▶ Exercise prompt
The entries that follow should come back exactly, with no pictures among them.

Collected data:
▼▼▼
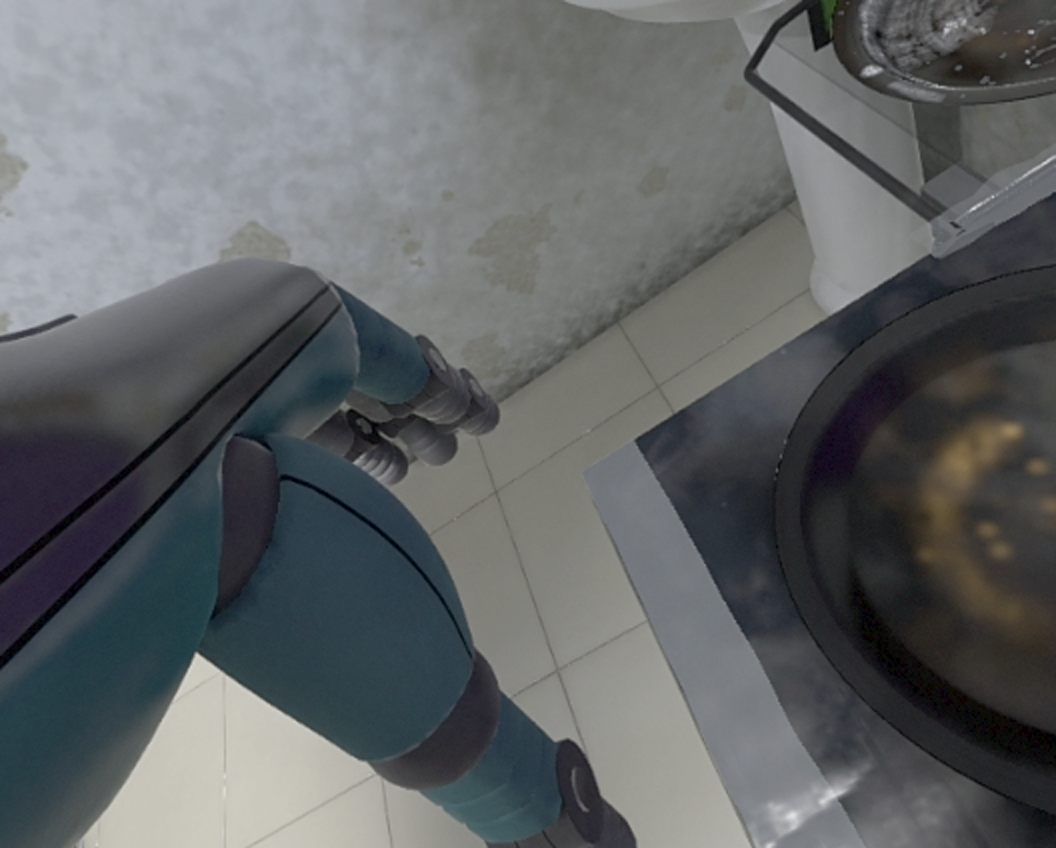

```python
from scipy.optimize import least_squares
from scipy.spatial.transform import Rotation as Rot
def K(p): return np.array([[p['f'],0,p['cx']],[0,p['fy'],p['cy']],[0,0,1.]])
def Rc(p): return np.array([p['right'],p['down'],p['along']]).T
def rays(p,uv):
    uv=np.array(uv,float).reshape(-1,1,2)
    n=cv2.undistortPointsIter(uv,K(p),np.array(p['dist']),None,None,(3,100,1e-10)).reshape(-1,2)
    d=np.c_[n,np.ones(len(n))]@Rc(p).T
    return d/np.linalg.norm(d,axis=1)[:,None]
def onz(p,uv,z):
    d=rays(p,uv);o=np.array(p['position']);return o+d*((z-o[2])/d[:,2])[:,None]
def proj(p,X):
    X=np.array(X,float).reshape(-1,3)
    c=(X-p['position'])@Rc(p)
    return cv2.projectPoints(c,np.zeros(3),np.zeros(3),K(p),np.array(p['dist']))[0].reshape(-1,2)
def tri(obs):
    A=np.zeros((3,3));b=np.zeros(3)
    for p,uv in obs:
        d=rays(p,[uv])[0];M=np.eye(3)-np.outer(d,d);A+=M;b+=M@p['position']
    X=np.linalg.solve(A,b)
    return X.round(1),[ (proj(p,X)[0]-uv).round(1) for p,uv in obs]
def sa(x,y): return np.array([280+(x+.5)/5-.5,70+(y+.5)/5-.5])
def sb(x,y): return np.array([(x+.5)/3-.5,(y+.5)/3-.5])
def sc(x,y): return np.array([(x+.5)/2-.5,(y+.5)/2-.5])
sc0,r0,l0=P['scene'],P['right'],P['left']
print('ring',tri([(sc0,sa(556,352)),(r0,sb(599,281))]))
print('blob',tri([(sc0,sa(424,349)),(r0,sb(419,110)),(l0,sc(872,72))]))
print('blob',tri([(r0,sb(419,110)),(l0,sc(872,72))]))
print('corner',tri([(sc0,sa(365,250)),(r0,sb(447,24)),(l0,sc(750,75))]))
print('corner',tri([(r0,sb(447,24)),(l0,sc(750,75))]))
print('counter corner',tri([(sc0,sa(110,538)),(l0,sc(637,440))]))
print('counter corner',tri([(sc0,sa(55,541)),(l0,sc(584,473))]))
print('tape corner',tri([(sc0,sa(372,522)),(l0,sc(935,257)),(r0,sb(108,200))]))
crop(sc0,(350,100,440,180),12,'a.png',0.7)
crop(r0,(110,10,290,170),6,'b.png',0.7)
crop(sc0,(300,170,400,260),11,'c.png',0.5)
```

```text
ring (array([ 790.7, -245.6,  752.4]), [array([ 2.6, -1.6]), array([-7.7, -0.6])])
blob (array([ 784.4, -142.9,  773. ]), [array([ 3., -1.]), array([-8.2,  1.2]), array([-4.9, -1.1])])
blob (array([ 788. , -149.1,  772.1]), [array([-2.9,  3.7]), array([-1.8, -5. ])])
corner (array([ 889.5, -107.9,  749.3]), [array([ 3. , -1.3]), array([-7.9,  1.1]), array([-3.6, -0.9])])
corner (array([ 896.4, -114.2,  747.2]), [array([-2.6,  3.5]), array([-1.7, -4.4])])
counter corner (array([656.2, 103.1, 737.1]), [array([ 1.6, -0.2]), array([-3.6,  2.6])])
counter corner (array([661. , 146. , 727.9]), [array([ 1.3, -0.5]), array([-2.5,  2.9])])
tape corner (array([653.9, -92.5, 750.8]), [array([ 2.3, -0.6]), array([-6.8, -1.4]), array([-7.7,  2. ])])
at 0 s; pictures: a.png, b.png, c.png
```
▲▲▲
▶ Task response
```python
from scipy.optimize import least_squares
from scipy.spatial.transform import Rotation as Rot
def K(p): return np.array([[p['f'],0,p['cx']],[0,p['fy'],p['cy']],[0,0,1.]])
def Rc(p): return np.array([p['right'],p['down'],p['along']]).T
def rays(p,uv):
    uv=np.array(uv,float).reshape(-1,1,2)
    n=cv2.undistortPointsIter(uv,K(p),np.array(p['dist']),None,None,(3,100,1e-10)).reshape(-1,2)
    d=np.c_[n,np.ones(len(n))]@Rc(p).T
    return d/np.linalg.norm(d,axis=1)[:,None]
def onz(p,uv,z):
    d=rays(p,uv);o=np.array(p['position']);return o+d*((z-o[2])/d[:,2])[:,None]
def proj(p,X):
    X=np.array(X,float).reshape(-1,3)
    c=(X-p['position'])@Rc(p)
    return cv2.projectPoints(c,np.zeros(3),np.zeros(3),K(p),np.array(p['dist']))[0].reshape(-1,2)
def tri(obs):
    A=np.zeros((3,3));b=np.zeros(3)
    for p,uv in obs:
        d=rays(p,[uv])[0];M=np.eye(3)-np.outer(d,d);A+=M;b+=M@p['position']
    X=np.linalg.solve(A,b)
    return X.round(1),[ (proj(p,X)[0]-uv).round(1) for p,uv in obs]
def sa(x,y): return np.array([280+(x+.5)/5-.5,70+(y+.5)/5-.5])
def sb(x,y): return np.array([(x+.5)/3-.5,(y+.5)/3-.5])
def sc(x,y): return np.array([(x+.5)/2-.5,(y+.5)/2-.5])
sc0,r0,l0=P['scene'],P['right'],P['left']
print('ring',tri([(sc0,sa(556,352)),(r0,sb(599,281))]))
print('blob',tri([(sc0,sa(424,349)),(r0,sb(419,110)),(l0,sc(872,72))]))
print('blob',tri([(r0,sb(419,110)),(l0,sc(872,72))]))
print('corner',tri([(sc0,sa(365,250)),(r0,sb(447,24)),(l0,sc(750,75))]))
print('corner',tri([(r0,sb(447,24)),(l0,sc(750,75))]))
print('counter corner',tri([(sc0,sa(110,538)),(l0,sc(637,440))]))
print('counter corner',tri([(sc0,sa(55,541)),(l0,sc(584,473))]))
print('tape corner',tri([(sc0,sa(372,522)),(l0,sc(935,257)),(r0,sb(108,200))]))
crop(sc0,(350,100,440,180),12,'a.png',0.7)
crop(r0,(110,10,290,170),6,'b.png',0.7)
crop(sc0,(300,170,400,260),11,'c.png',0.5)
```

```text
ring (array([ 790.7, -245.6,  752.4]), [array([ 2.6, -1.6]), array([-7.7, -0.6])])
blob (array([ 784.4, -142.9,  773. ]), [array([ 3., -1.]), array([-8.2,  1.2]), array([-4.9, -1.1])])
blob (array([ 788. , -149.1,  772.1]), [array([-2.9,  3.7]), array([-1.8, -5. ])])
corner (array([ 889.5, -107.9,  749.3]), [array([ 3. , -1.3]), array([-7.9,  1.1]), array([-3.6, -0.9])])
corner (array([ 896.4, -114.2,  747.2]), [array([-2.6,  3.5]), array([-1.7, -4.4])])
counter corner (array([656.2, 103.1, 737.1]), [array([ 1.6, -0.2]), array([-3.6,  2.6])])
counter corner (array([661. , 146. , 727.9]), [array([ 1.3, -0.5]), array([-2.5,  2.9])])
tape corner (array([653.9, -92.5, 750.8]), [array([ 2.3, -0.6]), array([-6.8, -1.4]), array([-7.7,  2. ])])
at 0 s; pictures: a.png, b.png, c.png
```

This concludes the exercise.